Meet Supersaurus, the longest dinosaur in the world
Supersaurus roamed the Earth about 150 million years ago during the Jurassic Period.
The longest dinosaur that ever lived is the Supersaurus, new research reveals. According to Live Science, scientists have “fixed a fossil mix-up and analyzed new bones excavated from the long-necked dinosaur's final resting spot.”
Similar to other remarkably long dinosaurs, Supersaurus is what is called a diplodocid (meaning "double beams”) –– a long-necked sauropod with a very very long tail.
The fact that Supersaurus is the longest dinosaur that ever lived is a relatively new find, as it always had been one of the longest dinosaurs. But, research now shows that "this is the longest dinosaur based on a decent skeleton," as other dinosaur remains are fragmentary, and it's challenging to accurately estimate their lengths, Brian Curtice, a paleontologist at the Arizona Museum of Natural History who is spearheading the research, tells Live Science’s Laura Geggel.
Supersaurus roamed the Earth about 150 million years ago, during the Jurassic Period. According to Curtice’s new research, it exceeded 39 metres and possibly even reached 42 metres from snout to tail.
Live Science posits that even at 39 metres, Supersaurus would have been longer than another contender –– Diplodocus, which could reach lengths of 33 metres, according to a 2006 study of a specimen known as Seismosaurus in the New Mexico Museum of National History and Science Bulletin.
According to Live Science, the new research is not yet published in a peer-reviewed journal, but was presented online on November 5 at the Society of Vertebrate Paleontology's annual conference.
The new finding is “nearly 50 years in the making; the first Supersaurus specimen was uncovered in 1972 in a chock-full bonebed; in what was basically a ‘bone salad,’ Curtice says. So, it wasn’t immediately clear which bones belonged to the beast.”
The person who worked on the ‘bone salad’ was field worker Jim Jensen, who collected and prepared fossils for Brigham Young University in Utah, in Dry Mesa Dinosaur Quarry in Colorado, Live Science explains.
“Jensen discovered an 8-foot-long (2.4 m) scapulocoracoid — two fused bones that make up the shoulder girdle in adult dinosaurs and other reptiles. The quarry also contained additional bones that Jensen thought belonged to two other sauropod dinosaurs, which years later he named Ultrasauros and Dystylosaurus.”

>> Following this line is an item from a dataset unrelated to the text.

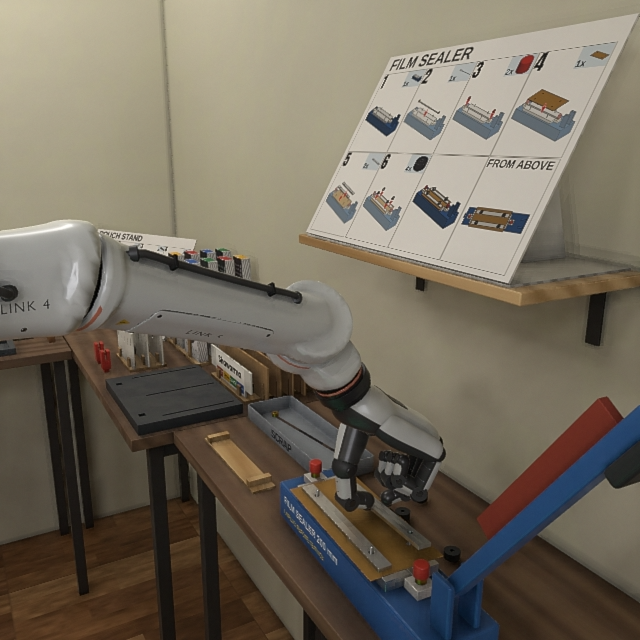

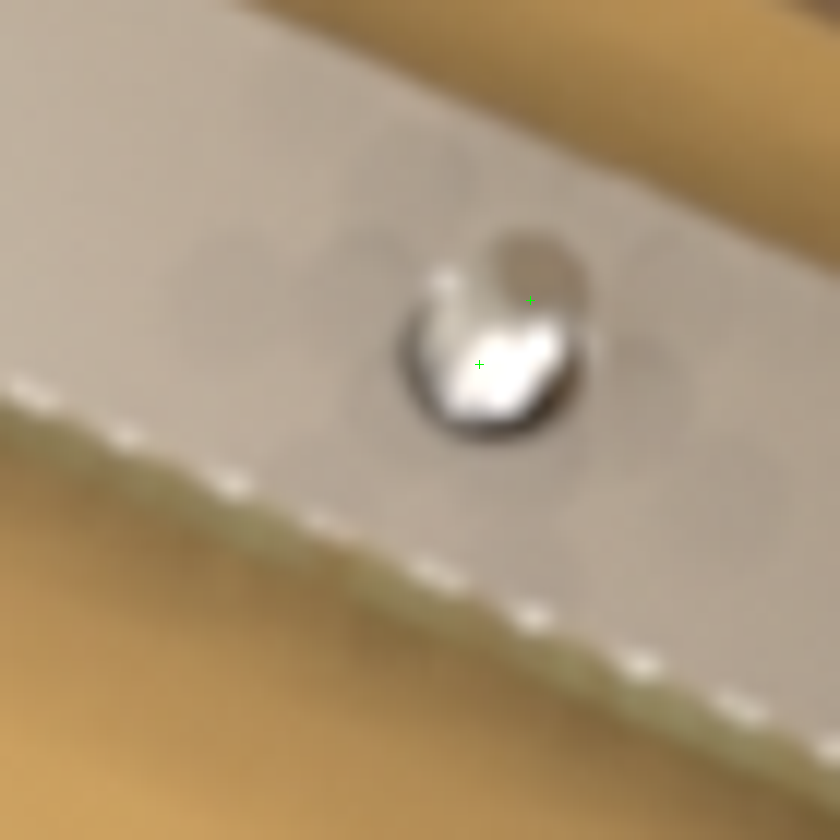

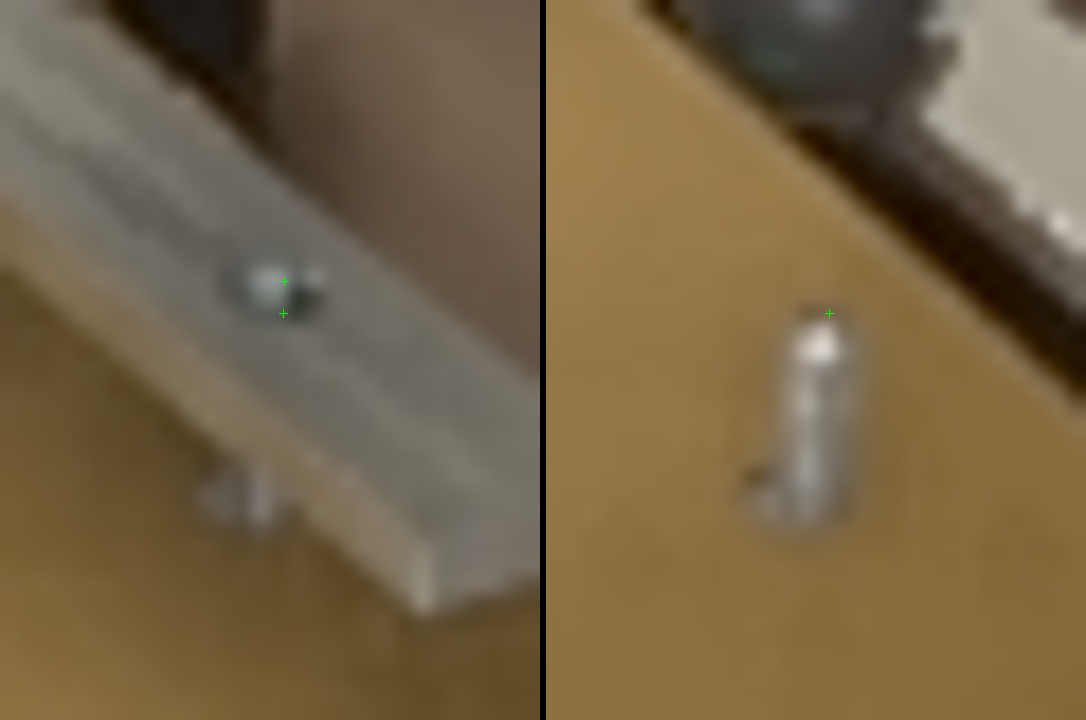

Jensen’s discovery was a popular one, with the public showing interest in a dinosaur longer than the then longest dinosaur Brachiosaurus, according to the blog Sauropod Vertebra Picture of the Week (SV-POW), run by paleontologists Michael Taylor and Mathew Wedel. Live Science says it was a journalist who incidentally named the biggest beast Supersaurus in the frenzy following its discovery.

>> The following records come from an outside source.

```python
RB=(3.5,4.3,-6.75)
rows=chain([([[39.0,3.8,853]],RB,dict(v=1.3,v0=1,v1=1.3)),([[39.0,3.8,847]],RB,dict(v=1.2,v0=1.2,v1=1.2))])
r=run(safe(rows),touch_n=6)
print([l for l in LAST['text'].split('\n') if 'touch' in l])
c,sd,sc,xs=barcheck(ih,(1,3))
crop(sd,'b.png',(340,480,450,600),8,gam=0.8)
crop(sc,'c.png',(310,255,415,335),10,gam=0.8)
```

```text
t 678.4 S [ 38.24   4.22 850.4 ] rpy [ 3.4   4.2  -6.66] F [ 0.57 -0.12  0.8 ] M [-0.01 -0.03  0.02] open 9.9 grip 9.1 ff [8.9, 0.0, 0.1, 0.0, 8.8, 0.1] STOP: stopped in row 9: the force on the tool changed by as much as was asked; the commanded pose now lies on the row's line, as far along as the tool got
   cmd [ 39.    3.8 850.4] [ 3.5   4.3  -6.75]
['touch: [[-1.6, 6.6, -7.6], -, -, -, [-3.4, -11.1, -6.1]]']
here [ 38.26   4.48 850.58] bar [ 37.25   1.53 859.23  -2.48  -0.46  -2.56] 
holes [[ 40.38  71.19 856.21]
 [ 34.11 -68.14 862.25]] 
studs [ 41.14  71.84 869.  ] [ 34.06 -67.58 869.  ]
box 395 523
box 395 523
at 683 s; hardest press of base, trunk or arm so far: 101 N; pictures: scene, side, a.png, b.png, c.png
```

Jensen published a study in the journal Great Basin Naturalist in 1985, telling the world of the three new sauropod discoveries from the quarry where the ‘bone salad’ had been. But because he wasn’t a trained paleontologist, some believe he erred in his identification of the bones.

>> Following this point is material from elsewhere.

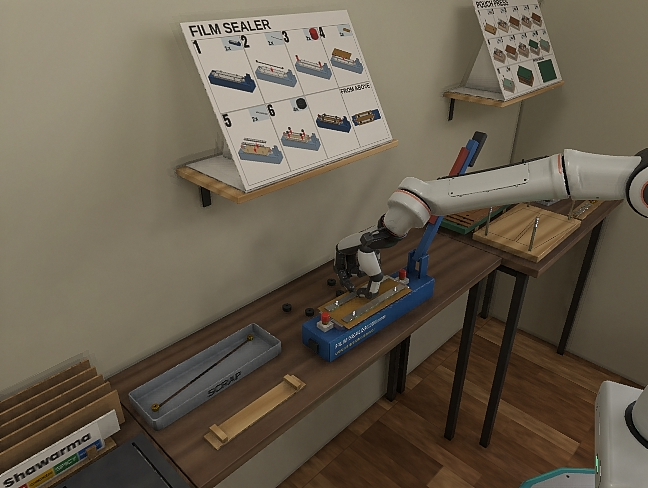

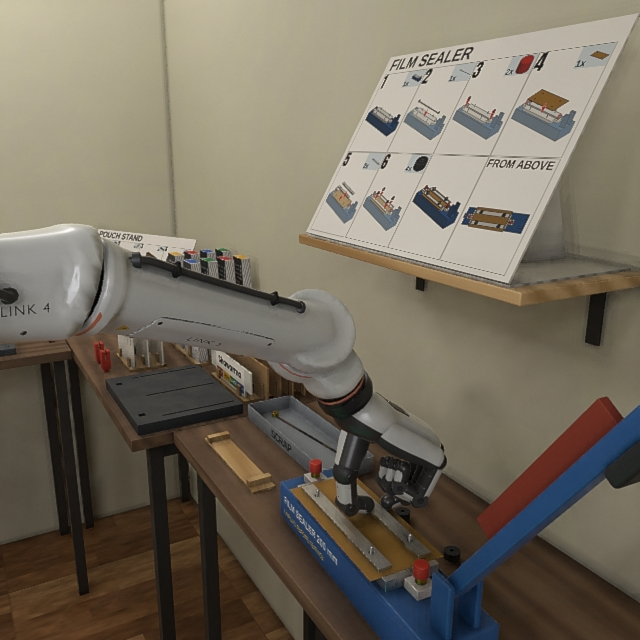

Live Science reports that over the years, paleontologists debated whether Ultrasaurus and Dystylosaurus are valid genera, or whether – as Curtice believes– their bones were misidentified and actually all belong to a single Supersaurus.
Curtice makes the case for the three dinosaurs being actually just one Supersaurus in Live Science, pointing out the fit of the bones and the cracks apparent in them.
According to Curtice, previous Supersaurus length estimates placed it as one of the longest dinosaurs, including a 2008 estimate of 33 to 34 metres, but those were based on incomplete data, he says.
When the Dry Mesa Dinosaur Quarry was excavated, researchers wrapped large blocks of rocks and fossils in plaster jackets. According to Curtice, some still remain unopened today. He has started studying them and found five new neck vertebrae, one new back vertebra, two new tail vertebrae, and a left pubis.
Doing this helped him get “a more accurate estimate of the lengths for Supersaurus,” Laura Geggel for Live Science writes. “These newly identified bones helped Curtice get a more accurate estimate of the new lengths for Supersaurus, including that its neck was longer than 50 feet (15 m) and its tail was upward of 60 feet (18 m) long.”
What's more, the size and shape of the newly identified bones support the idea that all of the colossal bones found at Dry Mesa belong to Supersaurus, rather than three different large dinosaurs, Curtice says.
Once his as-yet-unpublished paper goes through peer review, Curtice’s findings will resonate more, a colleague suggests.
"I think the final verdict will come when this Goliath specimen [that Curtice is using to inform his analysis] is published, when this additional material from Dry Mesa is published. I want to see it go through formal peer review," Matt Lamanna, a vertebrate paleontologist at the Carnegie Museum of Natural History in Pittsburgh, who was not involved with the research, tells Live Science.
"I think it will be pretty exciting when he does," Lamanna adds. "I think he's very probably correct."